BEIJING (Reuters) - Nio Inc’s shares jumped more than 14% on Wednesday after it said it had secured a 7 billion yuan ($989 million) investment in Nio China, a new entity controlled by the Chinese electric vehicle maker.
The new investment will will smooth its cash flow and guarantee future product developments, Chief Executive William Li told a news conference, adding it will not impact its existing partnerships with Changan [SASAGG.UL] and GAC or the ownership structure of its New York-listed company.
The investors include state-controlled Hefei Construction Investment Holding (Group) Co Ltd, CMG-SDIC Capital Management Co Ltd, and Anhui High and New Technology Industrial Investment Co Ltd.
Nio makes ES8 and ES6 electric sport-utility vehicles in the eastern city of Hefei with state-owned JAC. The plant has capacity to build 120,000 cars annually. Nio sold 20,500 cars last year.
Li said the coronavirus epidemic had an impact on Nio’s supply chain and sales in the first quarter but said the negative impact had passed.
Nio delivered 3,838 vehicles in the first three months of this year, and sales and production were recovering in March compared to February.

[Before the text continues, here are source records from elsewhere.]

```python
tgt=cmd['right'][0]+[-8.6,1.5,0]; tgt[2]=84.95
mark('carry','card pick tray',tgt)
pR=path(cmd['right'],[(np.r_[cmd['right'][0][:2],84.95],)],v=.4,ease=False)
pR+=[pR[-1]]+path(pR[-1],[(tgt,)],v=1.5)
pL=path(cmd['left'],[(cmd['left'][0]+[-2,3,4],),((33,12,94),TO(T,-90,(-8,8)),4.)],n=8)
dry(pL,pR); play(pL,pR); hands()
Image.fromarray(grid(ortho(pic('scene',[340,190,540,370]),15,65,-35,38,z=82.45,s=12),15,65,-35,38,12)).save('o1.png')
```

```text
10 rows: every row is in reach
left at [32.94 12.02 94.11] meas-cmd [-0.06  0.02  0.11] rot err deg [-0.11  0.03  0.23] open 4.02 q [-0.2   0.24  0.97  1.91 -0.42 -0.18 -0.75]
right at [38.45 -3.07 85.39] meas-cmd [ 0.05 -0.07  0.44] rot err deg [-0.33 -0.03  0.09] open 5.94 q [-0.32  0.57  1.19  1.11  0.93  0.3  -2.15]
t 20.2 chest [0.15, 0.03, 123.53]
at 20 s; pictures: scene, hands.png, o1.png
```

In a statement, the firm said Nio will inject its core businesses and assets in China, which are valued at 17.77 billion yuan, into Nio China and invest 4.16 billion yuan in it.
Nio will hold 75.9% of the new firm, and investors the rest, once the transactions are completed.
“Today’s deal removes near-term solvency risk surrounding NIO, and likely means investors can refocus on things like volumes and margins,” analysts at Bernstein said in a note.
The headquarters of Nio China are planned in the Hefei Economic and Technological Development Area. Nio would consider expanding capacity in Hefei if sales demand grows.
In February, Nio said it signed framework agreements with the Hefei city government to raise funds in excess of 10 billion yuan.
Nio plans further developments along with the Hefei government, Li added, but did not give further details.